Rio de Janeiro, 4 de novembro de 2010. A expectativa era pulsante, incontestavelmente sentida por todos os cantos da enorme sala de 200 metros quadrados que o famoso arquiteto Oscar Niemeyer mantinha há décadas no 10º andar do Edifício Ypiranga, situado na aprazível Avenida Atlântica, 3.940, diante do mar de Copacabana. Eram quase três horas da tarde e todos queriam testemunhar um encontro de “titãs”, de majestades. De um lado, um dos maiores expoentes da arquitetura nacional, o anfitrião; do outro, o visitante, Edson Arantes do Nascimento, o Rei Pelé, soberano dos gramados do esporte mais popular do planeta, o futebol.
A pauta do encontro não se dera por questões atinentes tão somente à notoriedade da dupla, mas sim pela apresentação de uma obra de arte para um velho artista da bola. O arquiteto, sabedor do projeto que estava transformando os Casarões do Valongo, em Santos, no futuro Museu Pelé, queria encaminhar sua modesta contribuição, na forma de um monumento magistral, com a assinatura Niemeyer. Era a oportunidade única de o rei do futebol trocar passes perfeitos com o centroavante da arquitetura nacional.
Quando o relógio apontou 15h40, eis que finalmente o esperado encontro se deu. Pelé estava acompanhado do então prefeito de Santos, João Paulo Tavares Papa, e diversos secretários e assessores. O jornal A Tribuna, também presente, registrou o momento mágico. Depois dos cumprimentos efusivos, e muitos comentários agradáveis sobre a viagem ao Rio, a equipe do escritório de Oscar Niemeyer trouxeram os desenhos pensados pelo mestre. Pelé arregalou os olhos e disse apenas uma palavra: “Maravilha!” e ainda emendou: “Eu sempre falo: homenagem tem de ser em vida. Deixa-me dar um beijo no nosso herói”, disse o futebolista, enfatizando que não havia nada mais sublime do que poder testemunhar homenagens com os próprios olhos.

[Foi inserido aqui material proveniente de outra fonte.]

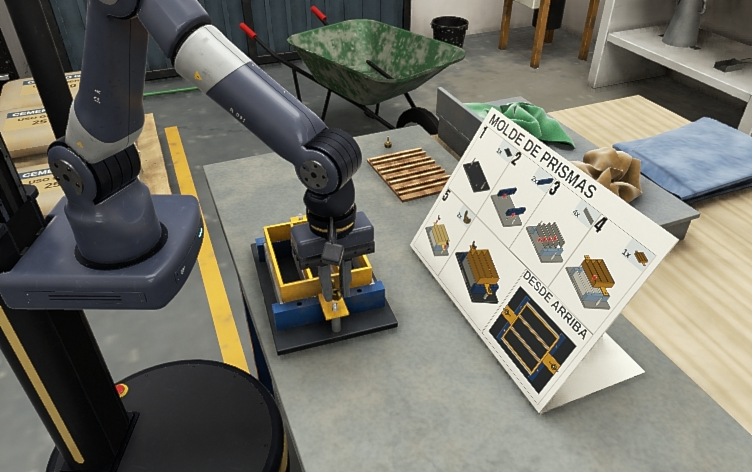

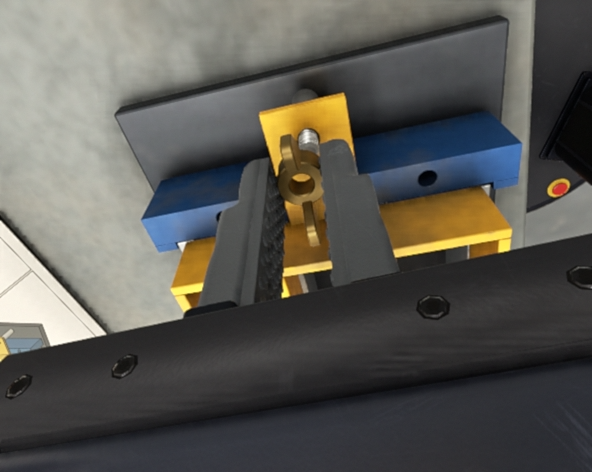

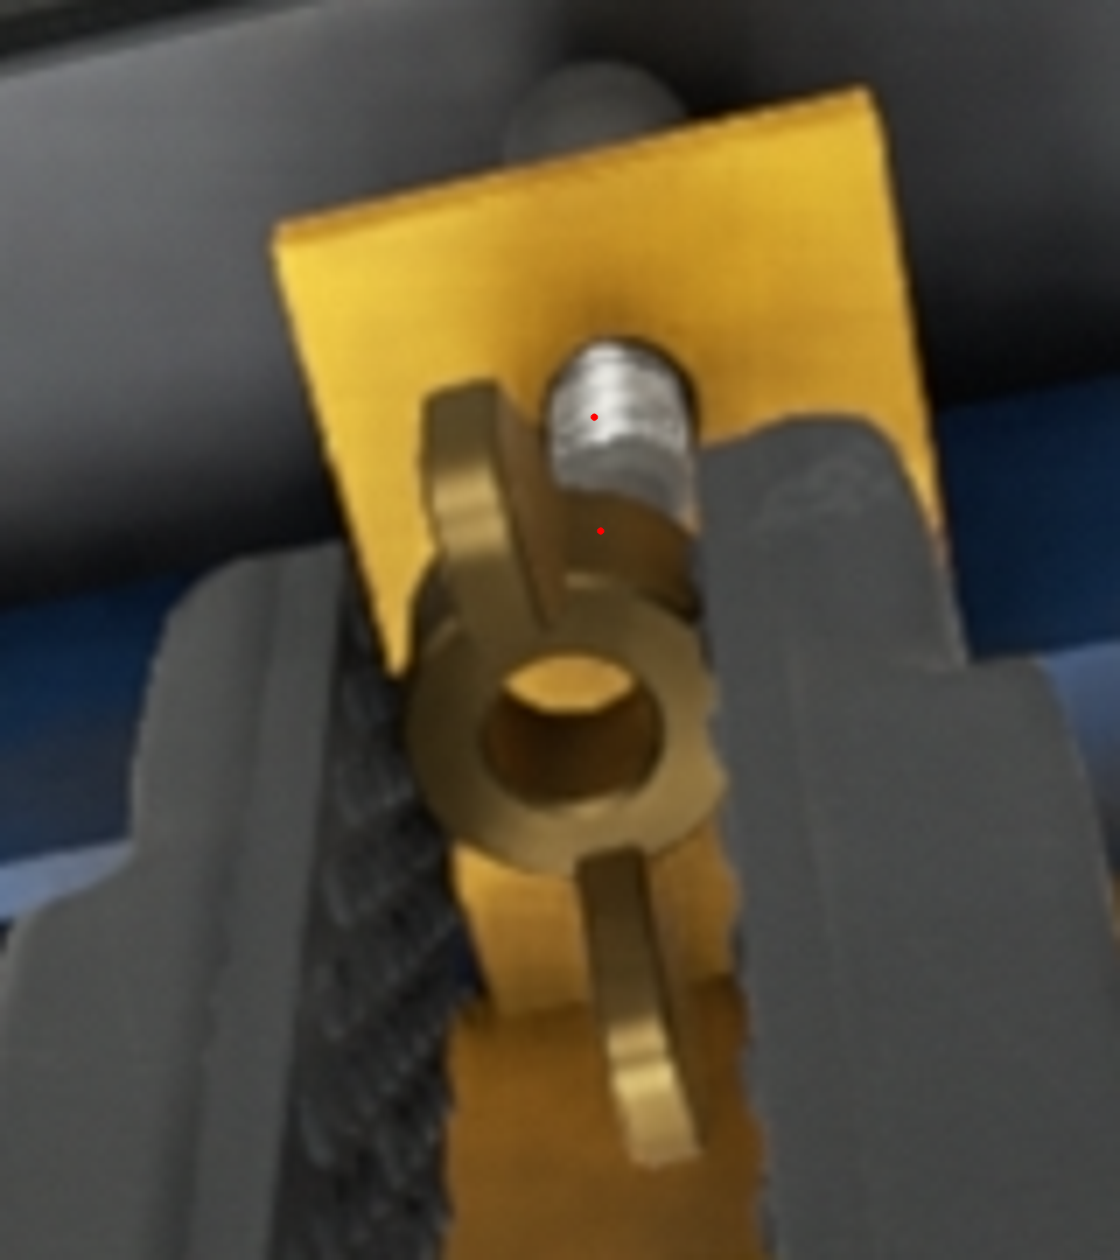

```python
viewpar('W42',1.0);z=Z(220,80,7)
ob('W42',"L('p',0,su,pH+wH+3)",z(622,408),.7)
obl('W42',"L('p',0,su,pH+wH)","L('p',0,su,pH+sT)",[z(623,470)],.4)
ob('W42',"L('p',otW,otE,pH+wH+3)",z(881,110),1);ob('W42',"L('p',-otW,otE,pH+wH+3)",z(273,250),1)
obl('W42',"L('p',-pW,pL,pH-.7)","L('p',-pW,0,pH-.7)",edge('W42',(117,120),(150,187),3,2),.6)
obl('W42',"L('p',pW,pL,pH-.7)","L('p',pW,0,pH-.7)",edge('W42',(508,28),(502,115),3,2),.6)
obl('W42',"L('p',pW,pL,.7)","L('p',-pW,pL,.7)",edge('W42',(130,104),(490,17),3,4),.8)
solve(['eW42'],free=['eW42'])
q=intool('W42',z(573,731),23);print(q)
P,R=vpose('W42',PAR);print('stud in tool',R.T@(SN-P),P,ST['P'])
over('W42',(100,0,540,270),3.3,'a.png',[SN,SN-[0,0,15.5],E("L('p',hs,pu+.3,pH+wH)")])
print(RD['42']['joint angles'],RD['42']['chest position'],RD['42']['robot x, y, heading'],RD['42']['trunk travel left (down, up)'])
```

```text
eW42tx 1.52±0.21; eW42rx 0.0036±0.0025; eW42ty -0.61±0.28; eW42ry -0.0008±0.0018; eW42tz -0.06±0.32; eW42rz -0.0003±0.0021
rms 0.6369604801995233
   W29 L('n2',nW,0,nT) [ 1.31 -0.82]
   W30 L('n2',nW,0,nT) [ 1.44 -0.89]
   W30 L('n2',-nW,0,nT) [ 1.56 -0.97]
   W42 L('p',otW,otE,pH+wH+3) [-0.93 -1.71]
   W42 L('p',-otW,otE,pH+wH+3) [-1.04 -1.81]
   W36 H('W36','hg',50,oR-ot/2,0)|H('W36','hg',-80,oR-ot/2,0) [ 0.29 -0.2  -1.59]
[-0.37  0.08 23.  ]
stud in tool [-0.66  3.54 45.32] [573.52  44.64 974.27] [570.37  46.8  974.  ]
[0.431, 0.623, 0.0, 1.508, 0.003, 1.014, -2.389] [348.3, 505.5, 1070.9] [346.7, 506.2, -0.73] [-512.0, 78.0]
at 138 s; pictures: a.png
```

O encontro foi histórico por unir dois dos nomes mais conhecidos do Brasil no exterior, cada um em seu campo de atuação. E porque poucas vezes se viu um Edson Arantes do Nascimento tão feliz, a ponto de se colocar na posição de anfitrião. Quando a equipe de repórteres, fotógrafos e cinegrafistas esperava pela apresentação do projeto, em outra sala, foi Edson quem prontificou a conduzir o mestre de 102 anos de idade, boa parte deles vivido para a arquitetura, para a coletiva. Pelé posicionou Niemeyer na cadeira, ao centro, ficando ele mesmo numa das pontas, e o prefeito Papa na outra. A alegria de Pelé se equivalia à de um garoto recebendo um brinquedo novo. Os repórteres, então, quiseram saber de Edson se ele considerava Niemeyer o Pelé da Arquitetura. “Claro, mas aí eu fico como? O Oscar do quê?”, devolveu a pergunta, rindo. “Do futebol, caro Edson”, respondeu o arquiteto.
A obra
O monumento previsto por Oscar Niemeyer em homenagem ao Rei do Futebol, era para ter sido erguido num canteiro central situado entre os Casarões do Valongo e a faixa de cais, entre as ruas Antônio Prado e Tuiuti. Ele seria também uma espécie de memorial expositivo, na forma de uma esfera (bola) com sete metros de diâmetro, acessada por uma rampa que circundaria o objeto. Junto à esfera, uma estrutura de concreto com 20 metros de altura revelaria, em forma vazada, o famoso “soco no ar” (com cinco metros de altura), marca registrada do Rei Pelé em suas comemorações.
Não saiu do papel
Infelizmente, todo o entusiasmo pela viabilização da obra não resultou em nada. O projeto, que ofereceria à cidade de Santos uma assinatura de Niemeyer, acabou ficando mesmo apenas no papel. Ficamos no “quase”, mais uma vez. O arquiteto viria a falecer dez dias antes de completar 105 anos de idade, em 5 de dezembro de 2012 (ele nascera em 15 de dezembro de 1907). Já o Museu Pelé acabou sendo concretizado, ao custo de quase R$ 40 milhões, e foi inaugurado em 15 de julho de 2014, como parte dos eventos paralelos da Copa do Mundo do Brasil.